The idea of exhibiting avant-garde art contributed to banishing the art of the past and the cultural, national, ethnic, and racial differences associated with it. Traditional subjects and cultural differences should, in modernism, give way to new artistic expressions that are more equal in formal constitution and universalist in aspiration. Nevertheless, the argument presented here is that such artistic expressions, despite ostensibly being considered outdated, remained in the discourse of the event's organisers, as well as in the conception and materiality of the exhibitions, thus defining a thread of continuity between them. Ultimately, the desired vanguardist view of art remained deeply entwined with artistic expressions perceived as outdated or surpassed due to national, ethnic, or racial differences, and it was this which shaped the singularity of São Paulo Bienal in the last century.

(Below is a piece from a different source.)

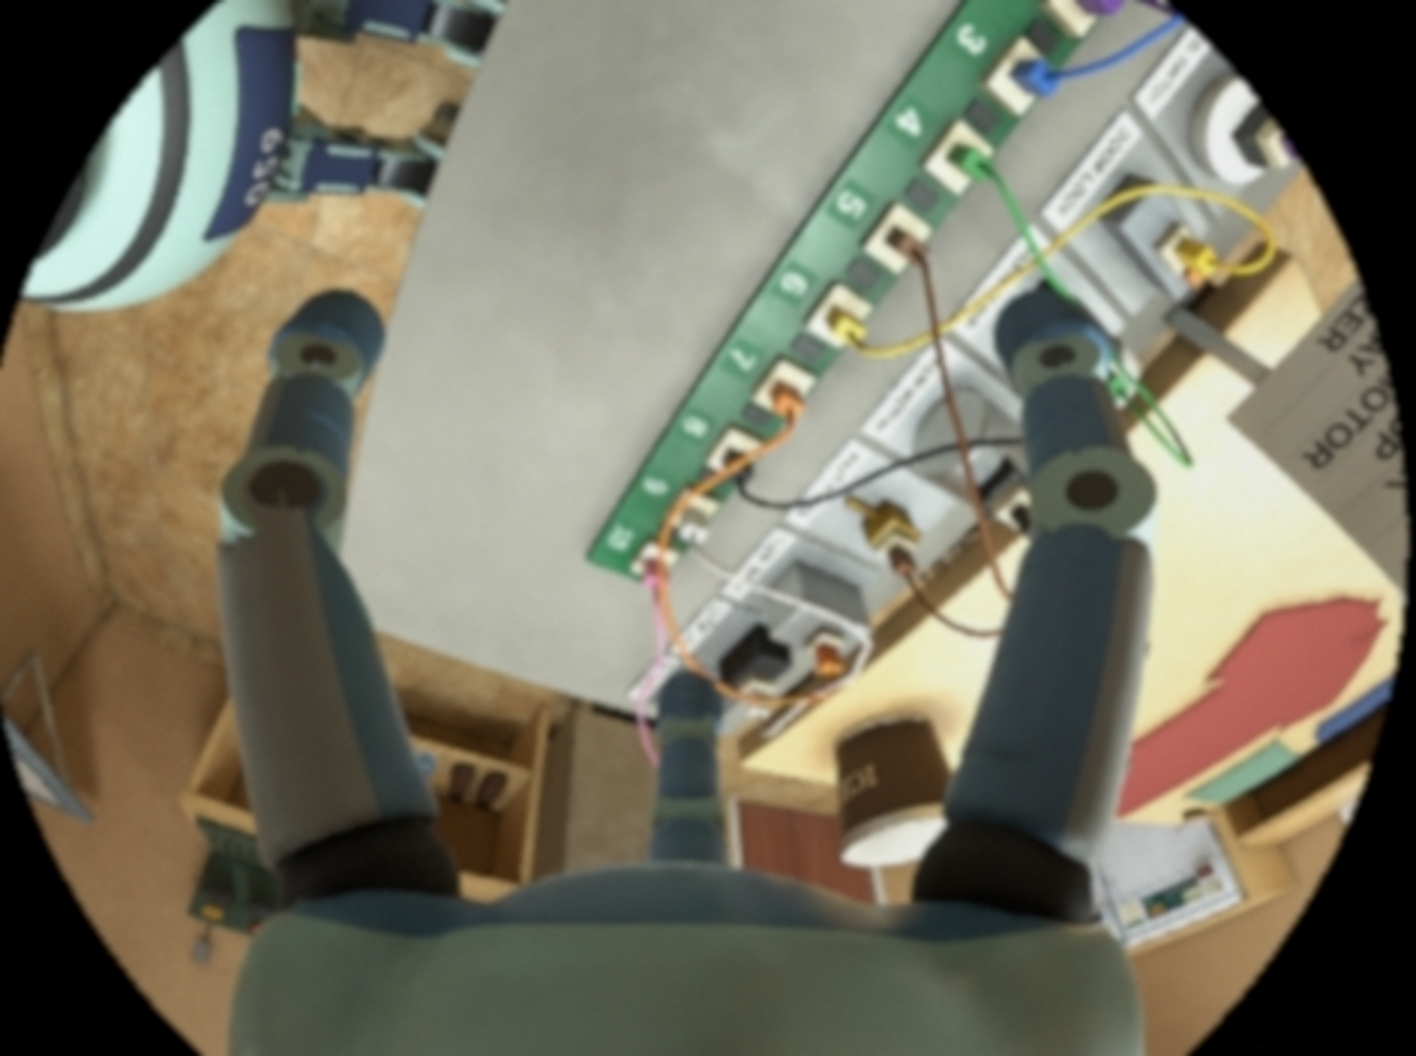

Arguably the XXIV Bienal de São Paulo, also known as the bienal da antropofagia, is the most internationally celebrated iteration of the Brazilian biennial. Curated by Paulo Herkenhoff in 1998, the exhibition was acknowledged in the international press as shifting the focus of the Bienal de São Paulo away from its earlier international model based on the Biennale di Venezia toward a more geopolitical, Southern one closer to the Havana Biennial. Famously, Herkenhoff mobilised the modernist concept of cultural cannibalism (anthropophagy) coined by Brazilian intellectual Oswald de Andrade in 1928 to make a commentary of contemporary art, placing Brazil at the centre of the exhibition.

This article revisits this celebrated exhibition to consider it not as an isolated curatorial tour-de-force, but as deeply inserted in its historical moment (i.e., post-multiculturalism in a decade marked by neoliberalism and biennalisation) and stemming from transformations in the very São Paulo Biennial, which had been uplifted monetarily and curatorially by the two previous exhibitions (the 22nd and 23rd curated by Nelson Aguilar). Ultimately, it also surveys how this show contributed to the internationalisation of the national concept of anthropophagy and of Brazilian artists associated with it.